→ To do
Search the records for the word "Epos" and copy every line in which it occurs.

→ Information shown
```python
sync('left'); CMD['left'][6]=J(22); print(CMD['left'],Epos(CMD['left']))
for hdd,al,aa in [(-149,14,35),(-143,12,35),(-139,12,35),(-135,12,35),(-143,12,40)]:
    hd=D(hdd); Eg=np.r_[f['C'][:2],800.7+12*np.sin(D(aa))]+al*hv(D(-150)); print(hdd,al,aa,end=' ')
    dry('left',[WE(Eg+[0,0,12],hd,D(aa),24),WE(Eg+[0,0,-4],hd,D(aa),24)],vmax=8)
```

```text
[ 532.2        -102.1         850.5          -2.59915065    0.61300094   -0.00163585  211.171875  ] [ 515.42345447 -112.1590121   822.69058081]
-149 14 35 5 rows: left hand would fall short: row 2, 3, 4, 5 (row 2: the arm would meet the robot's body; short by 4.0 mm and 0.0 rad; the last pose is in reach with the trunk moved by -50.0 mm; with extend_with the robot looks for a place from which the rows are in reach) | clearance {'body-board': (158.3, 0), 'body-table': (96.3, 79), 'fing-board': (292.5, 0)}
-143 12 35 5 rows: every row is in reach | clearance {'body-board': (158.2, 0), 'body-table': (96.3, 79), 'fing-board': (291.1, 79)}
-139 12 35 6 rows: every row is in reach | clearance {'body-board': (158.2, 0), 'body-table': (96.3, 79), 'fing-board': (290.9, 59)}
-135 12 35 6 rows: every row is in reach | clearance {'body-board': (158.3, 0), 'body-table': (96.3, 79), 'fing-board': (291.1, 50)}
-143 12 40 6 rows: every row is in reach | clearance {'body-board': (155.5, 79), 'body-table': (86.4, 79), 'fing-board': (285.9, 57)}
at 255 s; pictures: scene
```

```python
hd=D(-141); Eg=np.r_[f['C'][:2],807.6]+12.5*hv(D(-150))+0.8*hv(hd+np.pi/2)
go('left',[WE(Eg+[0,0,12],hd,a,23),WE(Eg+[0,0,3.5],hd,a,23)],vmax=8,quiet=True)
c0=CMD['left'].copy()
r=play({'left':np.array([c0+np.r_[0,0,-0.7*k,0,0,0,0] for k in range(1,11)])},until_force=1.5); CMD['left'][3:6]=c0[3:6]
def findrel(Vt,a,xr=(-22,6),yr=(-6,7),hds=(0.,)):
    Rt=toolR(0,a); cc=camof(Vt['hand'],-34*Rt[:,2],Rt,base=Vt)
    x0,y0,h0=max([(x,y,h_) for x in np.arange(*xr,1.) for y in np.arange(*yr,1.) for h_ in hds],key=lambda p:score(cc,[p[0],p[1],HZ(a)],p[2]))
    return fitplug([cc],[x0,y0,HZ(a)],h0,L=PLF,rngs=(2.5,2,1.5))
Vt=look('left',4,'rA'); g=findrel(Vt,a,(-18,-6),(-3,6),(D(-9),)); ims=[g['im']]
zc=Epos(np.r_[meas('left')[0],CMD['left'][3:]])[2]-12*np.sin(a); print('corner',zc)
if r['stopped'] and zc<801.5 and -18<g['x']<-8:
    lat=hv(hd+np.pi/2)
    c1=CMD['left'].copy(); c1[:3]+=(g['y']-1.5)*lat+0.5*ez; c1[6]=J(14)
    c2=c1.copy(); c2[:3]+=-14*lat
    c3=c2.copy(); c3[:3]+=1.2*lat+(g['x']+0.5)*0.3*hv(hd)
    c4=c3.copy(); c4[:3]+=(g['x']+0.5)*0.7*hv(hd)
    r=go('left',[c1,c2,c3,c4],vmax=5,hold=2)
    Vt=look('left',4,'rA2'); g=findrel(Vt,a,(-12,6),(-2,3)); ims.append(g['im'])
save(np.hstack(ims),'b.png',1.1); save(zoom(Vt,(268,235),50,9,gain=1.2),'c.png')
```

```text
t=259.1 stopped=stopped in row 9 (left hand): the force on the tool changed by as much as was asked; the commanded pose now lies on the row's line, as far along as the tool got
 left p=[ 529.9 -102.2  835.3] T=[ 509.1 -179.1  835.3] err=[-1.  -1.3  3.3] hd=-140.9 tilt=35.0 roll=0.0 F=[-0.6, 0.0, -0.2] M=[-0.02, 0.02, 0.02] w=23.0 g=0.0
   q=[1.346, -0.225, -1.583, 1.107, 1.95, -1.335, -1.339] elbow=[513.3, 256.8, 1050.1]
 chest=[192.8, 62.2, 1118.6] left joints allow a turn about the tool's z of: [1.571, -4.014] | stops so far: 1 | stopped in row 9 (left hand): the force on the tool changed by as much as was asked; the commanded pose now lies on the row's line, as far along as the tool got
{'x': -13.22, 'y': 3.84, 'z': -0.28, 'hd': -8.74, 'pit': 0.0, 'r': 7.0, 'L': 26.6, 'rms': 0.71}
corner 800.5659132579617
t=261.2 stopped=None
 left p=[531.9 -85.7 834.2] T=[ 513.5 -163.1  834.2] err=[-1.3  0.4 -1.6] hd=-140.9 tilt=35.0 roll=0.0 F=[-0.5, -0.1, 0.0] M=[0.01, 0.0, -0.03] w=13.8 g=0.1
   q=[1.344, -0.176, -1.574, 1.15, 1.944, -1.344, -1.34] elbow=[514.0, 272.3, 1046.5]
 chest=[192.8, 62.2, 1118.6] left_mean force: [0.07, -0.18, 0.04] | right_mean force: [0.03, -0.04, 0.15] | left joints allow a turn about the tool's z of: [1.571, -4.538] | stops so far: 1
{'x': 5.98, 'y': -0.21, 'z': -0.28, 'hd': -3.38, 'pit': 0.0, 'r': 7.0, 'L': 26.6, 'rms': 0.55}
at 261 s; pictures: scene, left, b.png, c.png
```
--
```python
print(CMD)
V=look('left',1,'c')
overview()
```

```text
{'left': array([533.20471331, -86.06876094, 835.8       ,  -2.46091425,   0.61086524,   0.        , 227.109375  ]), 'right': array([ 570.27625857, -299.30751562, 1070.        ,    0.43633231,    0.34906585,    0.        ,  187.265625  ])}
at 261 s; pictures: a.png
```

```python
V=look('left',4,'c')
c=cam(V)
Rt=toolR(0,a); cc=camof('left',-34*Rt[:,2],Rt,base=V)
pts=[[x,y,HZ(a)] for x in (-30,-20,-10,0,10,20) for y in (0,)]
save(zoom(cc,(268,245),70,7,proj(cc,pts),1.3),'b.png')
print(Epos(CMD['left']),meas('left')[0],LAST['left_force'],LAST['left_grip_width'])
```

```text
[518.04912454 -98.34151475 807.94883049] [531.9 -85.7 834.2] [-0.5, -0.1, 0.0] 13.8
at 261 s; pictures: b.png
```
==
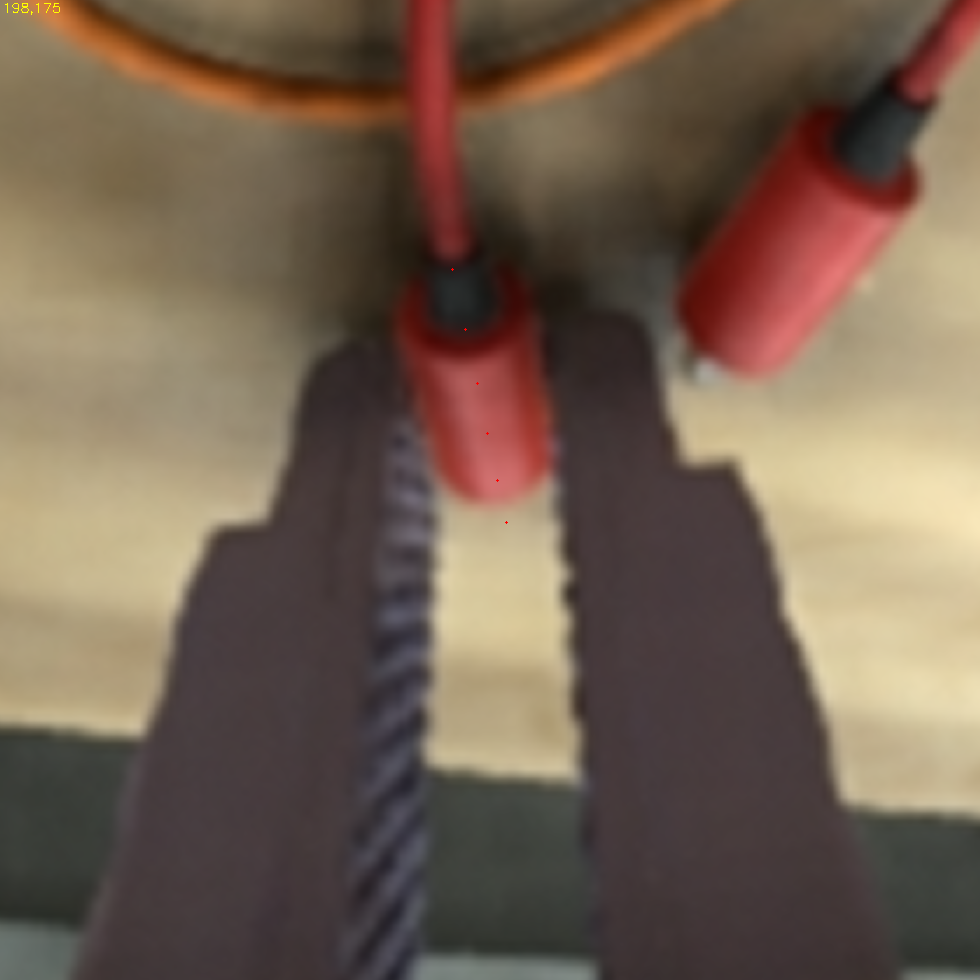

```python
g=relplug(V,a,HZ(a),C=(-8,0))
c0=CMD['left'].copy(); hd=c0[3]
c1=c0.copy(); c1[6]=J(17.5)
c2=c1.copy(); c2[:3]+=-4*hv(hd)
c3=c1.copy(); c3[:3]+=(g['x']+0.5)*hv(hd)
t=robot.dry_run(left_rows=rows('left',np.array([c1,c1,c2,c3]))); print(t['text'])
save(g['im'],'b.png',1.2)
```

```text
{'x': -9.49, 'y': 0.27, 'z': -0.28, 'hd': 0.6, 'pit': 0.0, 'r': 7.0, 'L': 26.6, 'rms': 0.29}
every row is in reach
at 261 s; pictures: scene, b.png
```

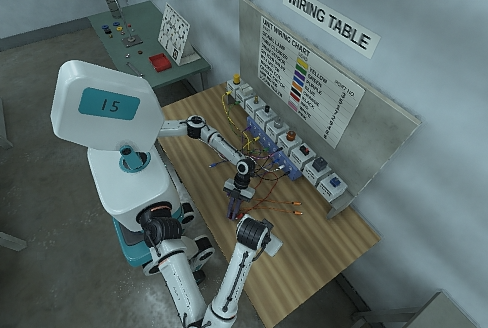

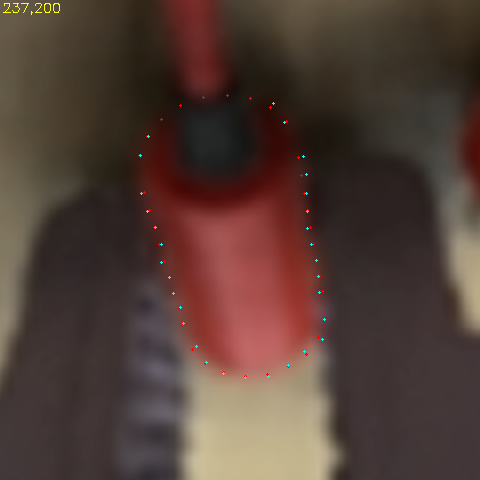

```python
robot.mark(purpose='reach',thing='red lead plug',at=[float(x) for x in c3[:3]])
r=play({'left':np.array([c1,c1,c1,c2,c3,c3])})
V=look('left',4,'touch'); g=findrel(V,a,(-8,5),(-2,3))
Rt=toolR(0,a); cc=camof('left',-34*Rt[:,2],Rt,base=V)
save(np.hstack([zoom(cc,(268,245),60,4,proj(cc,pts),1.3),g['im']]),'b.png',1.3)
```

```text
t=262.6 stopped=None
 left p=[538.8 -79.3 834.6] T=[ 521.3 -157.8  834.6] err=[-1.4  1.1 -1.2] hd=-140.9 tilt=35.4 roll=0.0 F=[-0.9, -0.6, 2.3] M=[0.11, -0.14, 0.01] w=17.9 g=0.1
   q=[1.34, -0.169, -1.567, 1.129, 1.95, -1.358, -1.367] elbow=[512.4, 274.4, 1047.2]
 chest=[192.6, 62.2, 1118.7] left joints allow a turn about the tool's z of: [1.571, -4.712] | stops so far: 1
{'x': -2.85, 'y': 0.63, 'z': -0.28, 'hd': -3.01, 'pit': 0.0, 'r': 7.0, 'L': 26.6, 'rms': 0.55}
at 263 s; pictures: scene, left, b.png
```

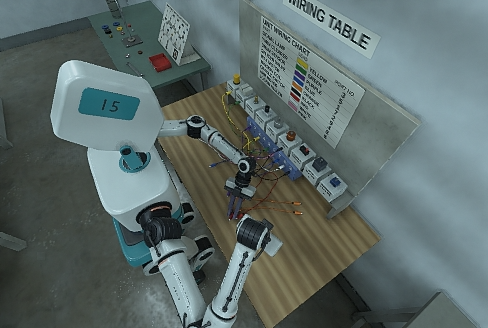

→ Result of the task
sync('left'); CMD['left'][6]=J(22); print(CMD['left'],Epos(CMD['left']))
zc=Epos(np.r_[meas('left')[0],CMD['left'][3:]])[2]-12*np.sin(a); print('corner',zc)
print(Epos(CMD['left']),meas('left')[0],LAST['left_force'],LAST['left_grip_width'])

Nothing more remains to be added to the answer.